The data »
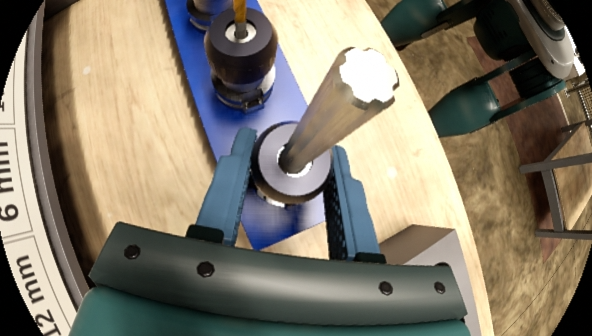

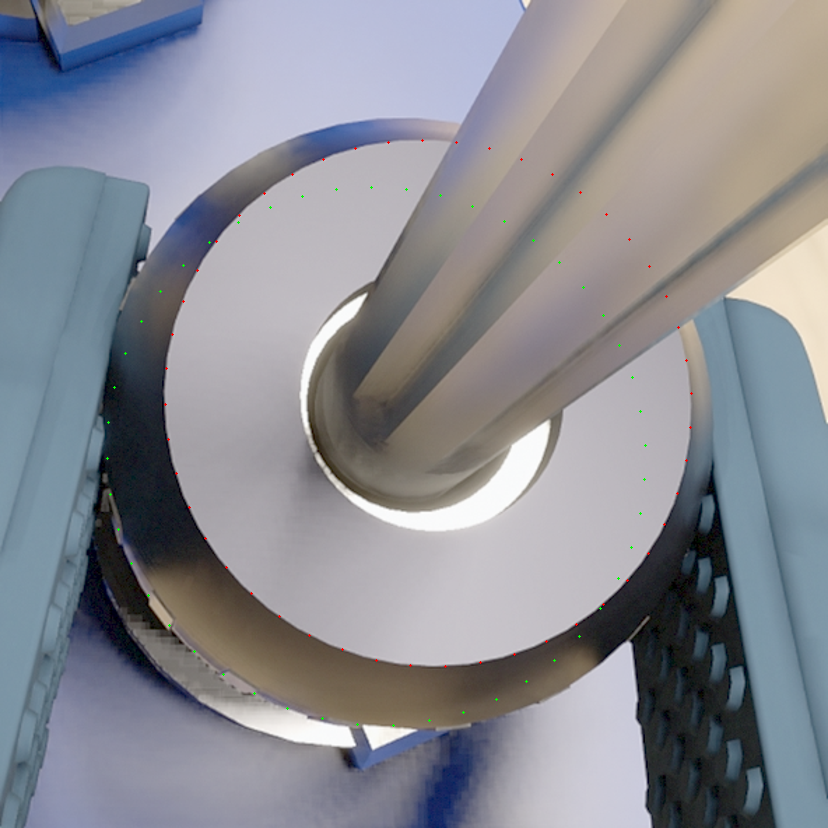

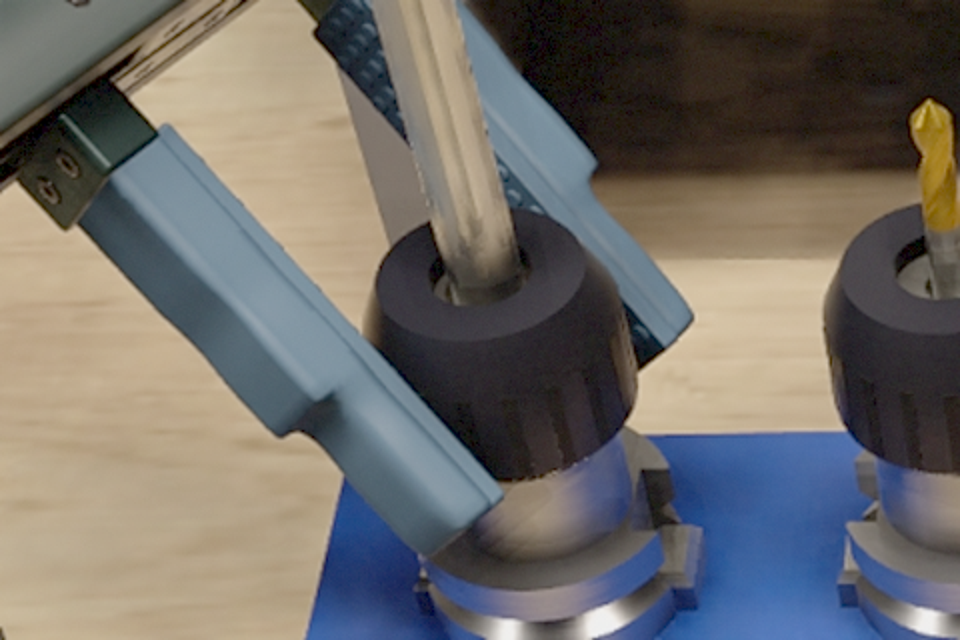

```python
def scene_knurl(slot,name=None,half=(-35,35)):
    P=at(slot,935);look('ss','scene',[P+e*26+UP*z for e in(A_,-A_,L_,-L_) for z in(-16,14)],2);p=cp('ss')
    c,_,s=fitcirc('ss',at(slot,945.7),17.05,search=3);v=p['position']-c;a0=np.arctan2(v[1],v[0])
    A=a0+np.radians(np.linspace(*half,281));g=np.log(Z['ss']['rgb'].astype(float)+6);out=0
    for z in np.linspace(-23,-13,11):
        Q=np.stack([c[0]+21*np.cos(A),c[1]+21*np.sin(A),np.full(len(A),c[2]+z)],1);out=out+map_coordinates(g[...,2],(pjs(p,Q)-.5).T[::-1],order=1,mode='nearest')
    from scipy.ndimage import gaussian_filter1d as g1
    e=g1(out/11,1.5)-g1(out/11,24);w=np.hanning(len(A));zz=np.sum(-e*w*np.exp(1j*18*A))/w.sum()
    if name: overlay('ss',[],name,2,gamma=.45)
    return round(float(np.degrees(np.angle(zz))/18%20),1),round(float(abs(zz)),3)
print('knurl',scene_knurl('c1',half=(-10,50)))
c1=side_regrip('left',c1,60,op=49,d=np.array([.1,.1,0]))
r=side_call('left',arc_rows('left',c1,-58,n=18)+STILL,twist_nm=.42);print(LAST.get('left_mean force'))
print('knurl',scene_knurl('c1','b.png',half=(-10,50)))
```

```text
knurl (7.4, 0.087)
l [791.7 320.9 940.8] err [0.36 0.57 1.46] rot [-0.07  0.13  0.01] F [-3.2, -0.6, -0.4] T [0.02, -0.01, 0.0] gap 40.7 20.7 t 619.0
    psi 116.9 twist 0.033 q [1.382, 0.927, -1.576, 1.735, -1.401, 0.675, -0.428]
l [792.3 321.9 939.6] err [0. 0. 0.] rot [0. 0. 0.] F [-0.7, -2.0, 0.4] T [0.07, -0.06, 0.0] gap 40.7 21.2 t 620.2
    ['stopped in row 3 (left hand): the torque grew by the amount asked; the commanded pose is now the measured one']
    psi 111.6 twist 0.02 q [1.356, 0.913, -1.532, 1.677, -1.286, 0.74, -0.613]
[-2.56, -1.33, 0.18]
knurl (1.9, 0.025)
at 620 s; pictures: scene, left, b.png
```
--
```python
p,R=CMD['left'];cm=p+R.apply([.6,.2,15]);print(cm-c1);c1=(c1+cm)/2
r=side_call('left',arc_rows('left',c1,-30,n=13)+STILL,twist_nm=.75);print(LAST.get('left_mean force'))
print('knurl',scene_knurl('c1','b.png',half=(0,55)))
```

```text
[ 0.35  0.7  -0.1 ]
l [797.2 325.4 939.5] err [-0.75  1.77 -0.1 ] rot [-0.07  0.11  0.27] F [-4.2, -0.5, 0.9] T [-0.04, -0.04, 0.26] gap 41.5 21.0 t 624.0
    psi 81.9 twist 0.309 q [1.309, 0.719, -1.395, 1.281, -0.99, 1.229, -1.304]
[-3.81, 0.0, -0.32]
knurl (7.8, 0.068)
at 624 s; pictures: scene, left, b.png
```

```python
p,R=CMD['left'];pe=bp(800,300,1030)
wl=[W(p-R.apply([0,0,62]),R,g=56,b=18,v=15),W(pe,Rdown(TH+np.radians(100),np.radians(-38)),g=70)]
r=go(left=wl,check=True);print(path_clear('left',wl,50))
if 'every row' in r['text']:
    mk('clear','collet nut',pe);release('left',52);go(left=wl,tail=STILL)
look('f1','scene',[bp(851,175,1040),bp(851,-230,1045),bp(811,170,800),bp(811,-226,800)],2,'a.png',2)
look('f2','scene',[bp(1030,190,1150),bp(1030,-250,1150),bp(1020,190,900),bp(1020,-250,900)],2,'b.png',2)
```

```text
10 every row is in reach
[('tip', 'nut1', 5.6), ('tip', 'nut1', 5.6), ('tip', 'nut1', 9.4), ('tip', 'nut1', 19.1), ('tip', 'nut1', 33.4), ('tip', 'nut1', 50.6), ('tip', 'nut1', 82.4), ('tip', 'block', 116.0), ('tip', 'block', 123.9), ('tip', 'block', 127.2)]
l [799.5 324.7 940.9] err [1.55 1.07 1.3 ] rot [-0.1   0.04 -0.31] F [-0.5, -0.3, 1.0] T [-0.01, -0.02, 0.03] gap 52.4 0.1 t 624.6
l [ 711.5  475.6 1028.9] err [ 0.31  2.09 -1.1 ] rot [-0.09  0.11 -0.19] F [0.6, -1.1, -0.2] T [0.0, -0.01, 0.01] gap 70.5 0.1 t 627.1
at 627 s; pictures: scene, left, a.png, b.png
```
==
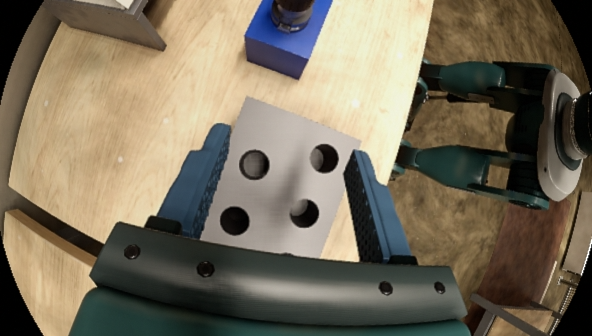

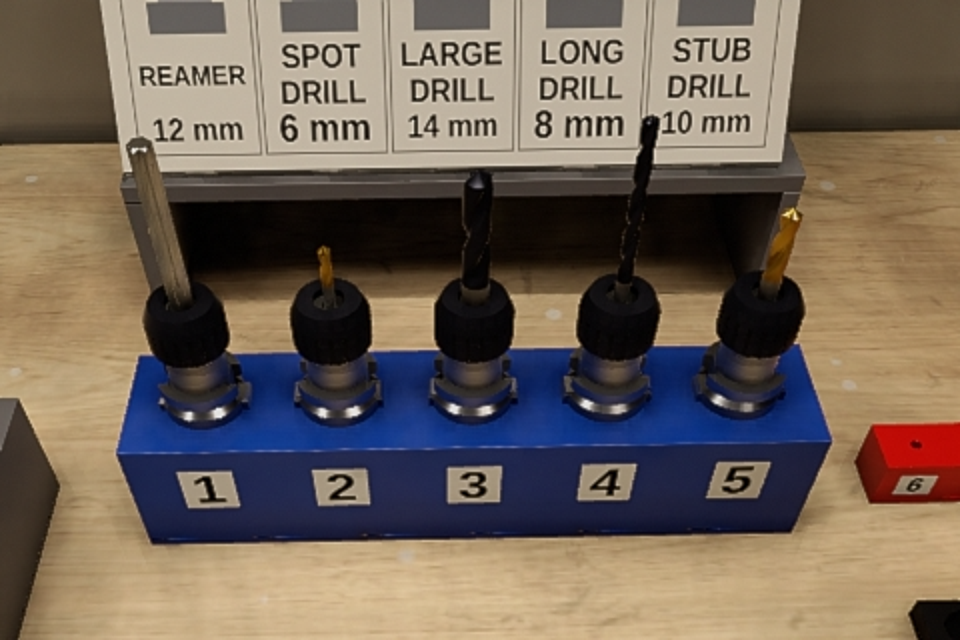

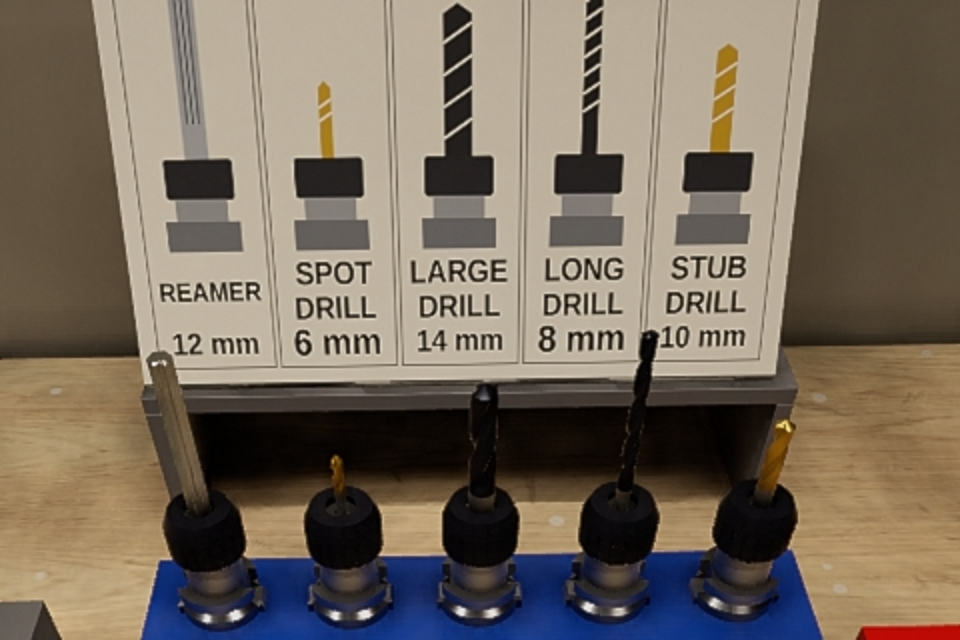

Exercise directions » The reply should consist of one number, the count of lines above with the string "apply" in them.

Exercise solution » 2